Market integrity and strategic approach

Speech by Mark Steward, Executive Director of Enforcement and Market Oversight at the FCA, delivered at the 19th Annual Institute on Securities Regulation in Europe event in London.

mark steward speeches 340 180 migration.jpg

Speaker: Mark Steward, Executive Director of Enforcement and Market Oversight
Event: Practising Law Institute's 19th Annual Institute on Securities Regulation in Europe, London
Delivered: 6 February 2020
Note: this is the speech as drafted and may differ from the delivered version

Highlights

  • We work with a very high degree of precision and collaboration with both US regulators and EU authorities on issues that affect our markets. We need to avoid fragmentation in our markets which will provide wrongdoers with arbitrage opportunities for misconduct.
  • The market cleanliness metric was first published in 2008 when it found that approximately 30% of takeovers showed abnormal price movements 2 days prior to an announcement. Our latest figure published in 2019 is currently at its lowest score at around 10% and we have developed a new measure which has produced a lower figure of 6.4%.
  • We have taken a strategic and integrated approach to our market integrity efforts encompassing enforcement, primary and secondary oversight and surveillance, and wholesale supervision which could explain improvements recorded by the market cleanliness metric and abnormal trading volume ratio.
  • Would-be abusers should be aware of our increased detective power which materially ratchets up the risk of abusers being found out.

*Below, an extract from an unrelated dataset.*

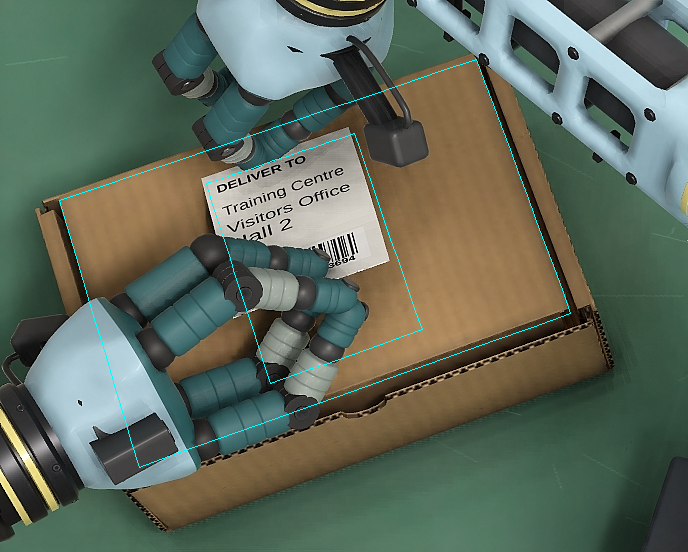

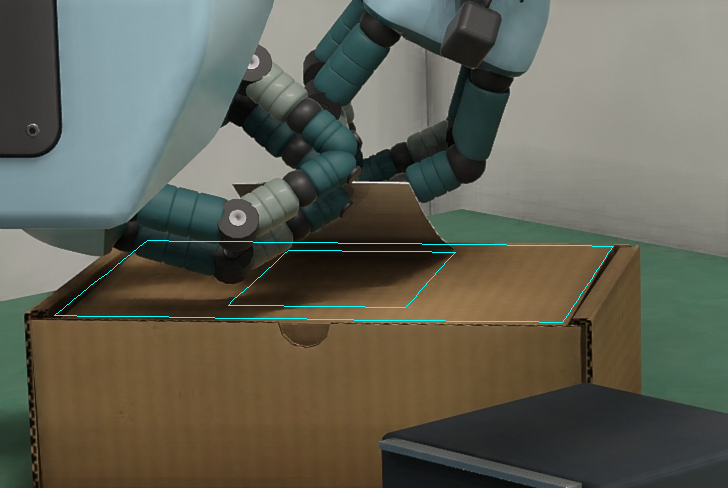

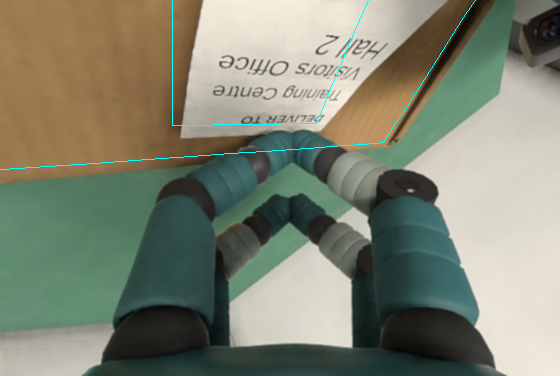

It is a pleasure to be here this morning to open these two days of discussions on the confluence of EU, UK and US law and practice in our securities markets.

​​​​​I use the word ‘confluence’ deliberately. While there can be debate about technical differences in law or interpretation or approach between jurisdictions, UK, EU and US approaches in our securities markets are not differences of principle nor ones in which materially different regulatory outcomes are sought or expected. Indeed, UK and EU law here remain, for now, entirely aligned.

The common underpinnings are important because they enable us to work, with a very high degree of precision and collaboration, with both US regulators and EU authorities on issues that affect our markets.

For example: the FCA has worked closely with European authorities for some time on a story that appeared this week about the seizure of a property in London as part of proceedings against a trader allegedly involved in a dividend stripping tax avoidance schemes that have operated in Denmark, Germany, France and Italy.  

The FCA has been investigating substantial and suspected abusive share trading in London’s markets that has allegedly supported these schemes. These investigations are now very close to their conclusion and decisions about action are imminent.  

We are also working with both EU regulators and US authorities on several market abuse investigations involving trading in EU, London and US markets.

This is only possible because the underpinnings of our laws and practices are built on common principles in which equivalent or compatible outcomes can be achieved and there is frankness and intimacy in global regulatory cooperation and collaboration which ensures we are able to tackle the most insidious and organised cross-market abuse.

This is necessary if we are to ensure our markets remain places that work well where genuine forces of supply and demand can operate safely and efficiently.

We do not want to be regulating fragmented markets in which wrongdoers are able to escape detection or liability either because we lose the sight of the common principles and standards that underpin our laws.

Indeed, fragmentation will only create arbitrage opportunities for misconduct, affecting the integrity of all markets.

Market Integrity

Let me turn to our approach to market integrity in our securities markets.

In 2019, the FCA received 9.8 billion MiFID II transaction reports – an increase of 17% on 2018. About 10% of these reports were received from European Economic Area National Competent Authorities (EEA NCAs) via the EU’s Transaction Reporting Exchange Mechanism or TREM. The FCA, in turn, shared about 70% of the reports received from UK firms with at least one other EEA NCA.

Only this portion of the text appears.